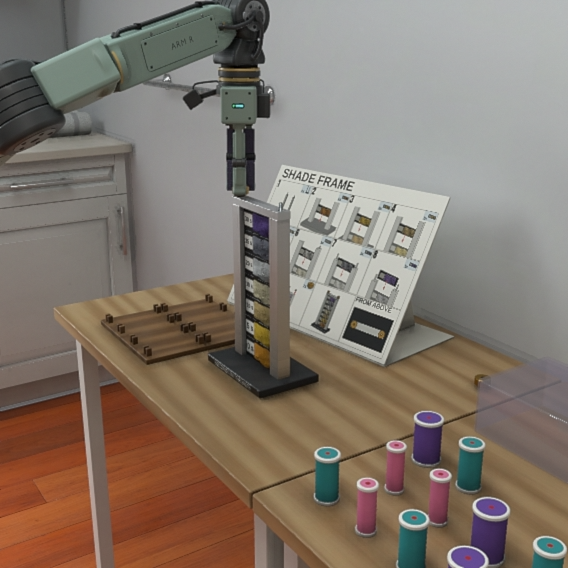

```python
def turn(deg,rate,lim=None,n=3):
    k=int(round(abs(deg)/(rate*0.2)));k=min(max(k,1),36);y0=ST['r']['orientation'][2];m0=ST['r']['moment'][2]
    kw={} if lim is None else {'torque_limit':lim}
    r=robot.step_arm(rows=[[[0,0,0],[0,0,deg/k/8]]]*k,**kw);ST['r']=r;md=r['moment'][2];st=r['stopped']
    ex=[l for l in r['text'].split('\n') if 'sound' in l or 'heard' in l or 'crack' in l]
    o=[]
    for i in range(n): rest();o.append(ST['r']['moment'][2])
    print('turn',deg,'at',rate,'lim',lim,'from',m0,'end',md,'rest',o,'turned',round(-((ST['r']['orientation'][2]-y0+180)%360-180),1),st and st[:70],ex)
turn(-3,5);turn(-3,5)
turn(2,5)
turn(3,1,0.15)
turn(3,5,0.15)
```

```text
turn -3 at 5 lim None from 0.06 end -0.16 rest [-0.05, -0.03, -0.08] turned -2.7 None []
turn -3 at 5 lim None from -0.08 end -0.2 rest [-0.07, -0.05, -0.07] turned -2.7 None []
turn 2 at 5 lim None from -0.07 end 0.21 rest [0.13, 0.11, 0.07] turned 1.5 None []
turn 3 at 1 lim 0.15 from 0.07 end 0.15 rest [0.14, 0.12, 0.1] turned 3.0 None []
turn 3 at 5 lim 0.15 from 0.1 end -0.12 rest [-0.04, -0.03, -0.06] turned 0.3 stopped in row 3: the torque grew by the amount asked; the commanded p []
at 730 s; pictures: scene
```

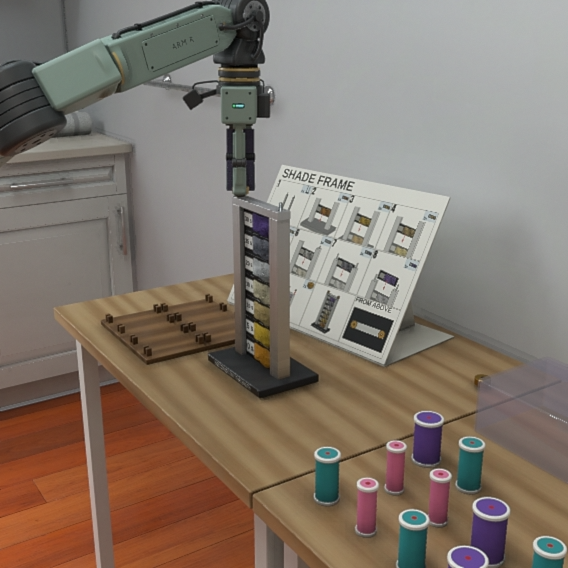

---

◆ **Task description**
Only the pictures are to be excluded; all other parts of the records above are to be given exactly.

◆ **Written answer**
```python
def turn(deg,rate,lim=None,n=3):
    k=int(round(abs(deg)/(rate*0.2)));k=min(max(k,1),36);y0=ST['r']['orientation'][2];m0=ST['r']['moment'][2]
    kw={} if lim is None else {'torque_limit':lim}
    r=robot.step_arm(rows=[[[0,0,0],[0,0,deg/k/8]]]*k,**kw);ST['r']=r;md=r['moment'][2];st=r['stopped']
    ex=[l for l in r['text'].split('\n') if 'sound' in l or 'heard' in l or 'crack' in l]
    o=[]
    for i in range(n): rest();o.append(ST['r']['moment'][2])
    print('turn',deg,'at',rate,'lim',lim,'from',m0,'end',md,'rest',o,'turned',round(-((ST['r']['orientation'][2]-y0+180)%360-180),1),st and st[:70],ex)
turn(-3,5);turn(-3,5)
turn(2,5)
turn(3,1,0.15)
turn(3,5,0.15)
```

```text
turn -3 at 5 lim None from 0.06 end -0.16 rest [-0.05, -0.03, -0.08] turned -2.7 None []
turn -3 at 5 lim None from -0.08 end -0.2 rest [-0.07, -0.05, -0.07] turned -2.7 None []
turn 2 at 5 lim None from -0.07 end 0.21 rest [0.13, 0.11, 0.07] turned 1.5 None []
turn 3 at 1 lim 0.15 from 0.07 end 0.15 rest [0.14, 0.12, 0.1] turned 3.0 None []
turn 3 at 5 lim 0.15 from 0.1 end -0.12 rest [-0.04, -0.03, -0.06] turned 0.3 stopped in row 3: the torque grew by the amount asked; the commanded p []
at 730 s; pictures: scene
```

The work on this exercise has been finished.